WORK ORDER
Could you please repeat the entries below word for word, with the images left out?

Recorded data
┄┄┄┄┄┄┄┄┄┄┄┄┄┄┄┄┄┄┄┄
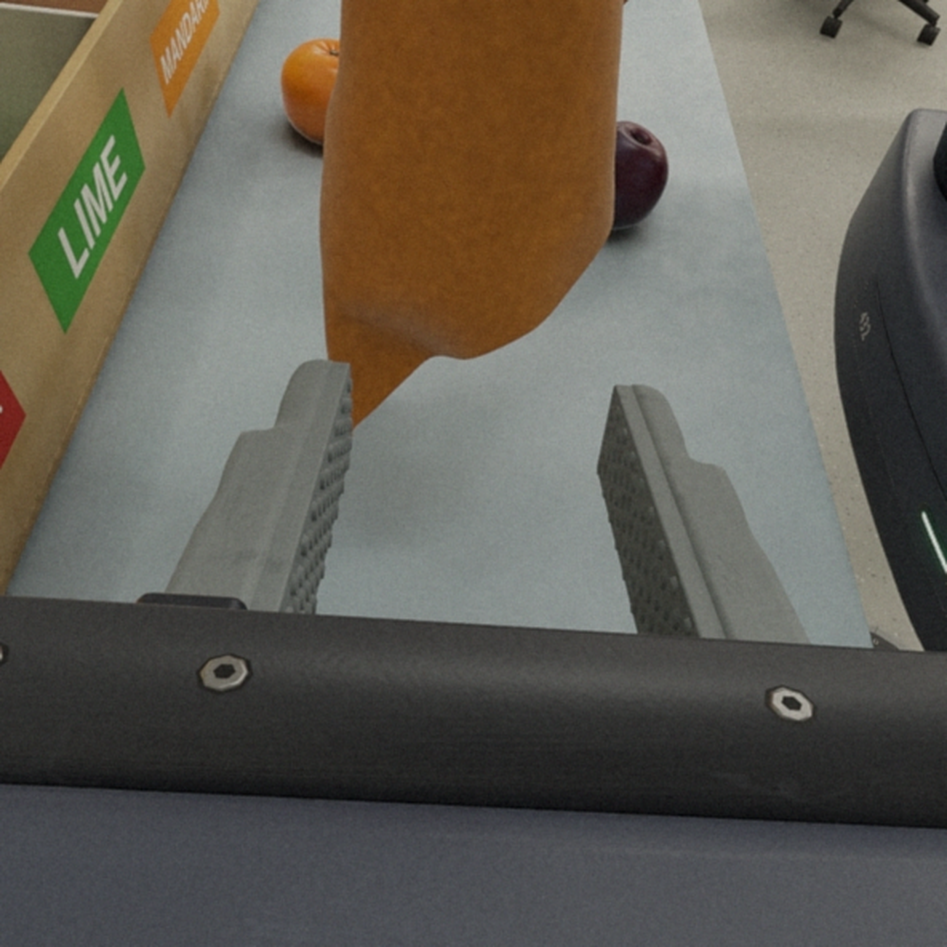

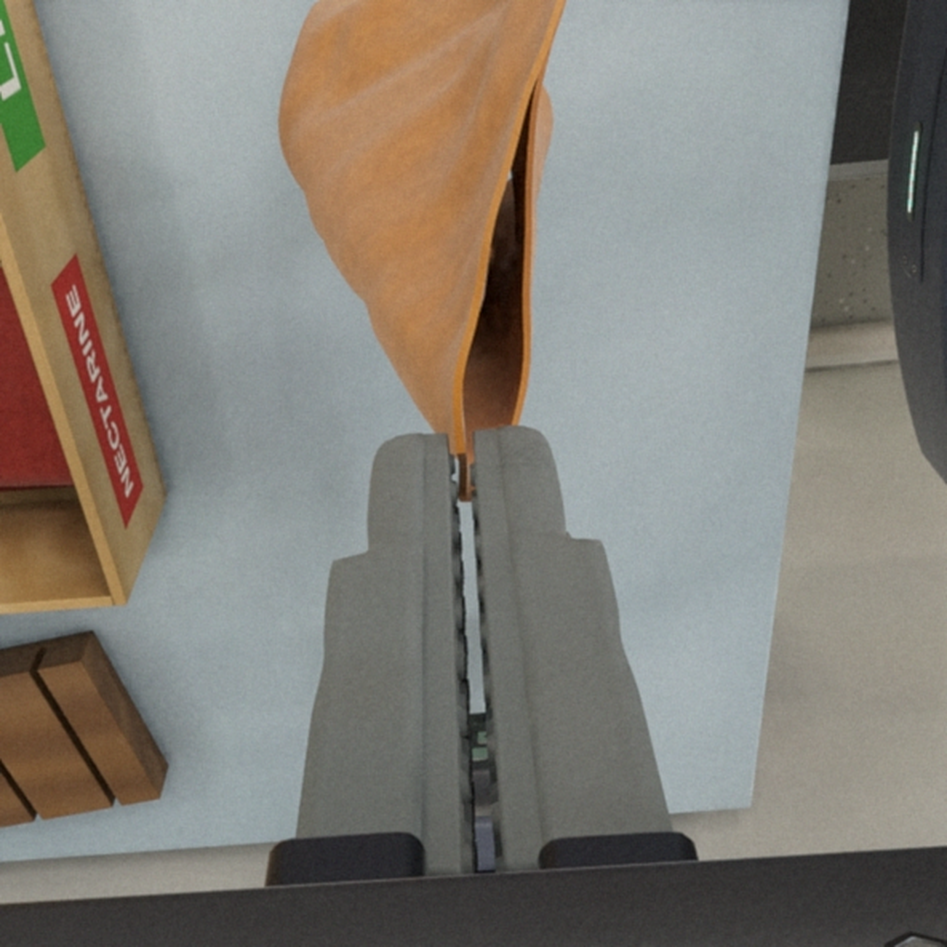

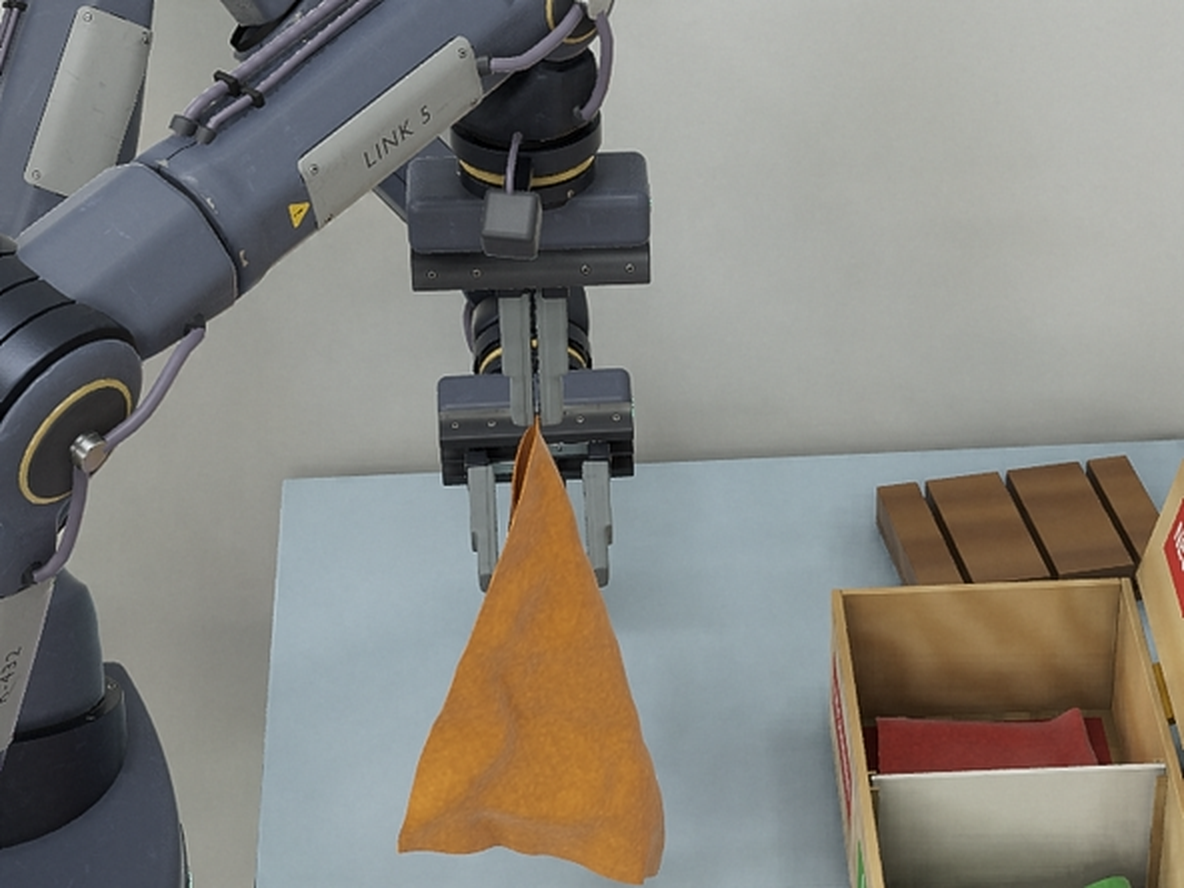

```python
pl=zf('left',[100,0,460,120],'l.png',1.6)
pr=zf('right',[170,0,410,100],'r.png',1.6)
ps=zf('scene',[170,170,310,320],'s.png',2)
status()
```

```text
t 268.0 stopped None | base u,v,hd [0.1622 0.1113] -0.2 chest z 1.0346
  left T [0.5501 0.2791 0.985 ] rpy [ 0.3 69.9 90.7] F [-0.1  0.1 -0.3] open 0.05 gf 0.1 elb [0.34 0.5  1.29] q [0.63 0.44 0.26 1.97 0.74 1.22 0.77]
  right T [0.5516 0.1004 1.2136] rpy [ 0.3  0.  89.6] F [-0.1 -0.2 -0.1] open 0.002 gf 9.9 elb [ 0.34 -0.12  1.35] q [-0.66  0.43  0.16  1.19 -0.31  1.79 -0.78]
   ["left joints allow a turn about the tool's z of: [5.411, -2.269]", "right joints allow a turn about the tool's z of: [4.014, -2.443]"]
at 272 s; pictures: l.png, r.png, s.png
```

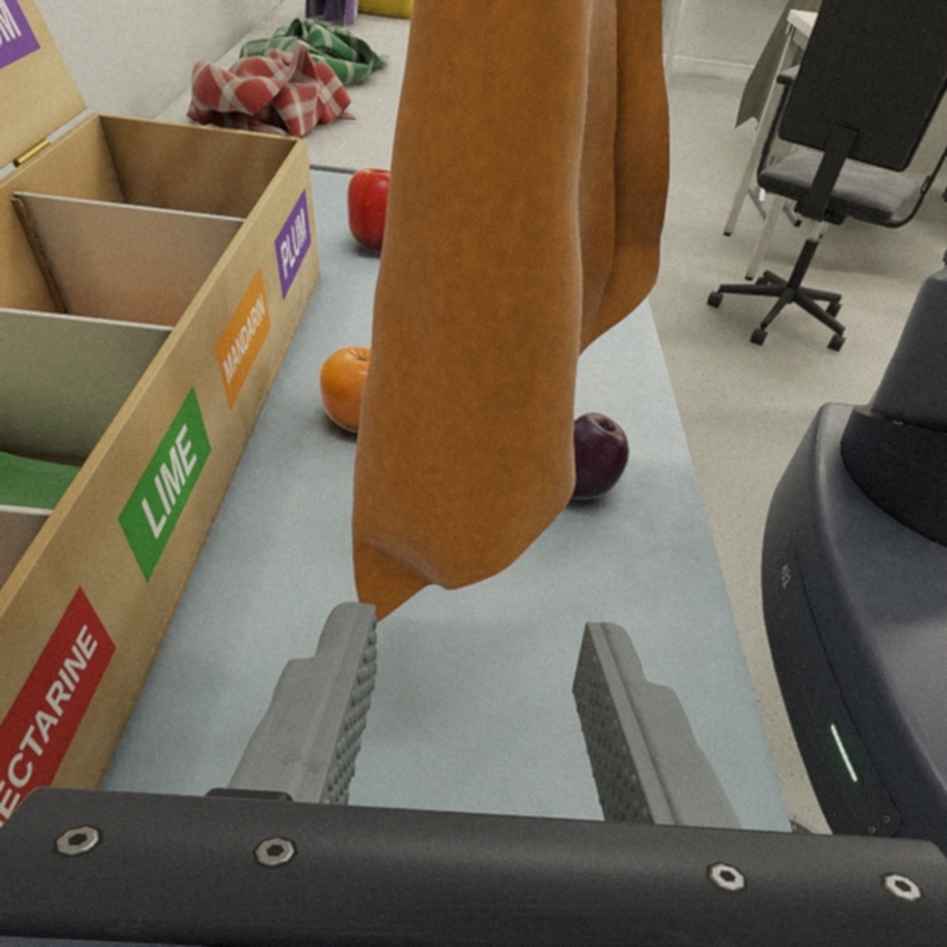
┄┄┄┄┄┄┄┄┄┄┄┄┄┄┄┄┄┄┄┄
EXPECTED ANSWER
```python
pl=zf('left',[100,0,460,120],'l.png',1.6)
pr=zf('right',[170,0,410,100],'r.png',1.6)
ps=zf('scene',[170,170,310,320],'s.png',2)
status()
```

```text
t 268.0 stopped None | base u,v,hd [0.1622 0.1113] -0.2 chest z 1.0346
  left T [0.5501 0.2791 0.985 ] rpy [ 0.3 69.9 90.7] F [-0.1  0.1 -0.3] open 0.05 gf 0.1 elb [0.34 0.5  1.29] q [0.63 0.44 0.26 1.97 0.74 1.22 0.77]
  right T [0.5516 0.1004 1.2136] rpy [ 0.3  0.  89.6] F [-0.1 -0.2 -0.1] open 0.002 gf 9.9 elb [ 0.34 -0.12  1.35] q [-0.66  0.43  0.16  1.19 -0.31  1.79 -0.78]
   ["left joints allow a turn about the tool's z of: [5.411, -2.269]", "right joints allow a turn about the tool's z of: [4.014, -2.443]"]
at 272 s; pictures: l.png, r.png, s.png
```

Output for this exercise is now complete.